You can perform a stability analysis based on linerization which shows that actually both equilibria have exactly one unstable direction corresponding to an eigenvalue with negative real part.
Thus, if the trajectories from the different solvers are somewhat sufficiently aligned with those unstable directions, this causes them to miss that equilibrium / steady state.

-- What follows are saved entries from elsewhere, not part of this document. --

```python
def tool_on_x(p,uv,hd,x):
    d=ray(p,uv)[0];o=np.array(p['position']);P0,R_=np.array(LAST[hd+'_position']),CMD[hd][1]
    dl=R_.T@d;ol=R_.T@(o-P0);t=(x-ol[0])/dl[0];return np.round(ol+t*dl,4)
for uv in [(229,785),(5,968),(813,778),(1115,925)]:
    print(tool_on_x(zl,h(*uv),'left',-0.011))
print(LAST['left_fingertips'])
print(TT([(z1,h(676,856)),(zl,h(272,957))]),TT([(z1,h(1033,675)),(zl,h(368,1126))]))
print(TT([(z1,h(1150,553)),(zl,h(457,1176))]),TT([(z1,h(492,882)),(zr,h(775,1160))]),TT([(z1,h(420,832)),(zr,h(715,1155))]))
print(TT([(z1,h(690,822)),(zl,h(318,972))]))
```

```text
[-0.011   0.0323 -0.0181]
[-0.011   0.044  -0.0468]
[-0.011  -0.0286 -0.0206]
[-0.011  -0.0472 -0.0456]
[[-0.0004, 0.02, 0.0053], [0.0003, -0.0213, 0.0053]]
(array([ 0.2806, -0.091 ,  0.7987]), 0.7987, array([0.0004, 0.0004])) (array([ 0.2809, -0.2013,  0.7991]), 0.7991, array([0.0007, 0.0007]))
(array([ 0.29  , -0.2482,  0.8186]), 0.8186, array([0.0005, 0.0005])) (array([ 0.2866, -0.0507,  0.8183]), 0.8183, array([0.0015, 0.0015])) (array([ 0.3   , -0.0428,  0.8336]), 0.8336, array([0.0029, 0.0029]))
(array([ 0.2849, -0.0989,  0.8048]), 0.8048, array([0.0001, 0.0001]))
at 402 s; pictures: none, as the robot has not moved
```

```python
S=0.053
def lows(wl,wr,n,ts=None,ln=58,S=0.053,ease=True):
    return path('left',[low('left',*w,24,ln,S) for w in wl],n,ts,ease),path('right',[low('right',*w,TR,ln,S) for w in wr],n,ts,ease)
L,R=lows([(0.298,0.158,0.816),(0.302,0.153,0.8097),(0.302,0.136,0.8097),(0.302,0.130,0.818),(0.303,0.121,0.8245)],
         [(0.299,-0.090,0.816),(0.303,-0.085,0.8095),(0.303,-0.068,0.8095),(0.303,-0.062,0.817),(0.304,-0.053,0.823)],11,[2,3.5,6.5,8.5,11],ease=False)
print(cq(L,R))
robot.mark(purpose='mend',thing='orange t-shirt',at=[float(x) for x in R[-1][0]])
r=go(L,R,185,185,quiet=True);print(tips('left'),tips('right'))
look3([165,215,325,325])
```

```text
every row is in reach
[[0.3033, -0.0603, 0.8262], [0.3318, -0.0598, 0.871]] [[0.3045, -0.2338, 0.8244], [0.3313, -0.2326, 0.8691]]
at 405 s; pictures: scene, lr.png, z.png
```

Conversely, if they progress in directions more or less aligned with the stable ones, they approach the corresponding equilibrium.
In the context of your system, ode23s "finds" thus the stable directions of the $(1, 0, 0, 0, 0)$ equilibrium or is repelled by the unstable direction of the $\sim (0.0589, 0.0021, 0.7937, 0.0655, 0.0799)$ steady state (or mixture of both).

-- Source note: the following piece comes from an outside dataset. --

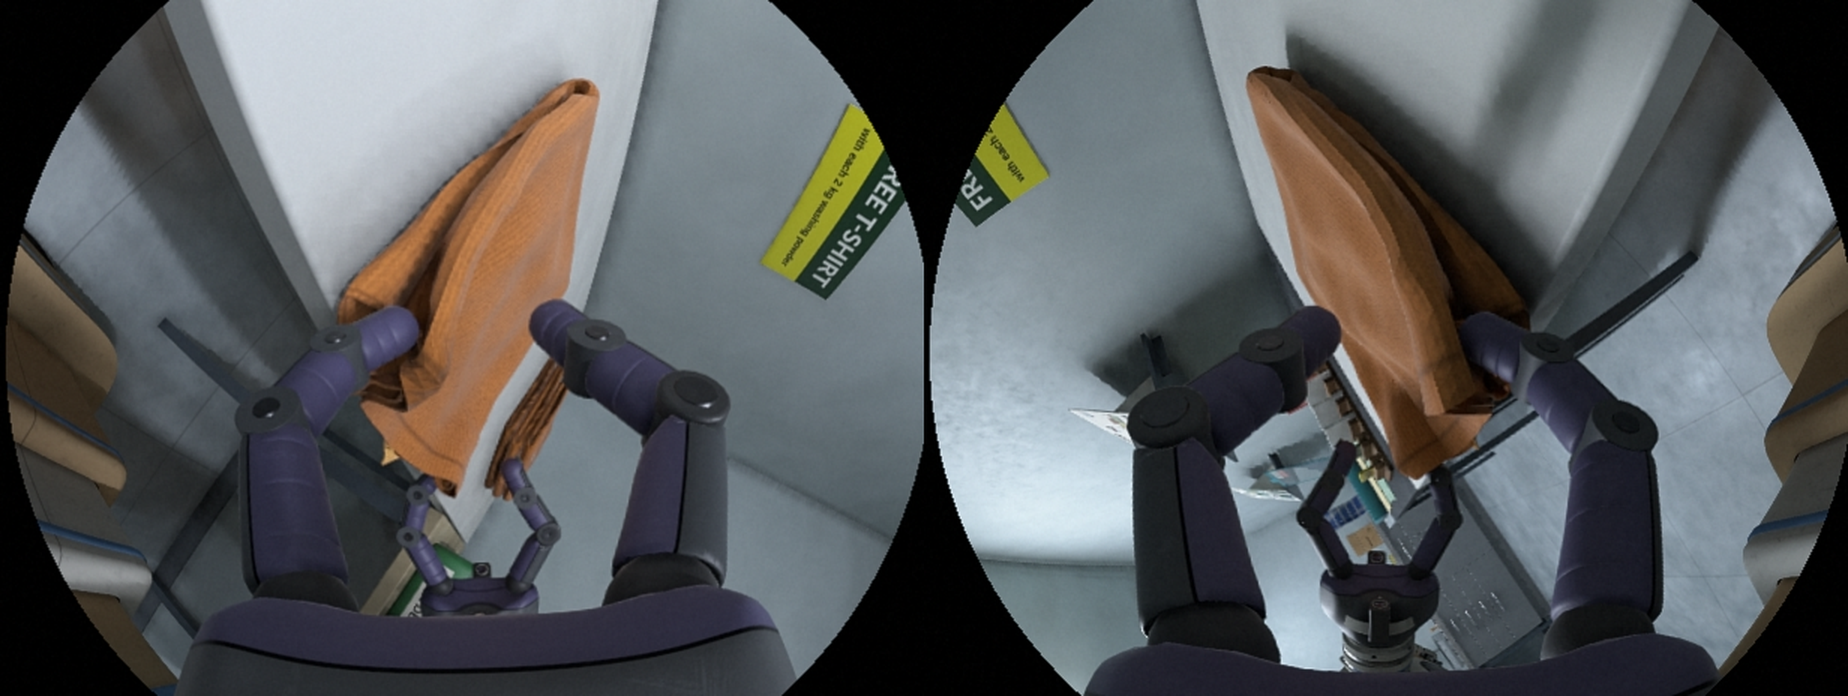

Converse holds for the ode23tb solver.
I attach some Matlab files I used throughout the analysis, including a animation of the trajectories in reduced ($I, L, R + L +W$) space, showing that somewhere around $I \approx L \approx 0, R + L + W \approx 1$ the bifurcation happends.
    function f = ODE_System(~, SIRLW)

    % Parameters
    alpha = 26;
    beta  = 260;
    kappa = 0.1;
    k     = 3 * kappa; % Kappa only used after multiplication with 3
    gamma = 17;
    nu    = 5;
    xi    = 0.0125;
    
    S = SIRLW(1); I = SIRLW(2); R = SIRLW(3); L = SIRLW(4); W = SIRLW(5);
    
    f = zeros(5, 1);
    f(1) = -beta * I * S + xi * (1 - S) + k * L;
    f(2) =  beta * I * S + alpha * I * L - xi * I - gamma * I;
    f(3) = nu * beta * I * W + gamma * I - xi * R - k * R;
    f(4) = -alpha * I * L + k * W - xi * L - k * L;
    f(5) = - nu * beta * I * W + k * R - xi * W - k * W;
    end

    function Df_Dx = Eval_Jacob(SIRLW_eq)

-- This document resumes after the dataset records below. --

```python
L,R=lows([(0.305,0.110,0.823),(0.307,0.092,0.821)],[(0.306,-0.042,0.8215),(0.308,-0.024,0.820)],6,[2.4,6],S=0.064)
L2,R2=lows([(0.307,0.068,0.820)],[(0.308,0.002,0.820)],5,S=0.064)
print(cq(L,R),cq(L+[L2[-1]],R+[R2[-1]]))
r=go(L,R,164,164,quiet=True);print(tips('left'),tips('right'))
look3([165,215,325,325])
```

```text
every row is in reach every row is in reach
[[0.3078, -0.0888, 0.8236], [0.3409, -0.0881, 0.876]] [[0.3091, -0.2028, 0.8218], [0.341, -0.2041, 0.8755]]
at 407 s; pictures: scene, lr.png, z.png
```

    % Evaluates Jacobian at given point
    
    % Parameters
    alpha = 26;
    beta  = 260;
    kappa = 0.1;
    k     = 3 * kappa; % Kappa only used after multiplication with 3
    gamma = 17;
    nu    = 5;
    xi    = 0.0125;
    
    S_eq = SIRLW_eq(1); I_eq = SIRLW_eq(2); R_eq = SIRLW_eq(3); L_eq = SIRLW_eq(4); W_eq = SIRLW_eq(5);
    
    Df_Dx = [-beta * I_eq - xi, -beta * S_eq,                            0,        k,                      0;
             beta * I_eq,       beta * S_eq + alpha * L_eq - xi - gamma, 0,        alpha * I_eq,           0; 
             0,                 nu * beta * W_eq + gamma,                -xi - k,  0,                      nu * beta * I_eq;
             0,                 -alpha * L_eq,                           0,        -alpha * I_eq - xi - k, 0;
             0,                 -nu * beta * W_eq,                       k,        0,                      -xi - k;         ];
    end

    clear;
    close all;
    clc;
    
    % Parameters
    alpha = 26;
    beta  = 260;
    kappa = 0.1;
    k     = 3 * kappa; % Kappa only used after multiplication with 3
    gamma = 17;
    nu    = 5;
    xi    = 0.0125;
    
    %% Equilibrium of upper / first plot
    SILRW_Eq_1 = [1; 0; 0; 0; 0];
    Df_Dx      = Eval_Jacob(SILRW_Eq_1);  
    [EVec_Eq_1, EVal_Eq_1] = eigs(Df_Dx); % Shows one eigenvalue (whose real part) > 0 => Unstable equilibrium
    
    %% Equilibrium of lower / second plot
    tspan   = [0, 100];
    S_0     = 0.99;
    SILRW_0 = [S_0; 1 - S_0; 0; 0; 0];
    [t_tb, SILRW_tb] = ode23tb(@ODE_System, tspan, SILRW_0);
    [t_s,  SILRW_s]  = ode23s( @ODE_System, tspan, SILRW_0);
     
    % Show that this values lead indeed to (more or less) an equilibrium:
    SILRW_Eq_2 = SILRW_tb(end, :)';
    t_dummy = 42;
    disp(ODE_System(t_dummy, SILRW_Eq_2)); % Not really 0 yet
    
    % Other way of obtaining this equilibrium: Solve eqs. numerically with ode solver outcome as start value
    options = optimoptions('fsolve', 'Display', 'iter');
    fun = @(x) ODE_System(t_dummy, x);
    SILRW_Eq_2 = fsolve(fun, SILRW_Eq_2, options);
    % Check values of RHS again, they are now machine precision:
    disp(ODE_System(t_dummy, SILRW_Eq_2));
    
    Df_Dx     = Eval_Jacob(SILRW_Eq_2);  
    [EVec_Eq_2, EVal_Eq_2] = eigs(Df_Dx); % Shows one eigenvalue with real part > 0 => Unstable equilibrium
    
    %% Investigate trajectories
    % Bundle RLW into one variable (leaves one with 3 variables which can be plotted)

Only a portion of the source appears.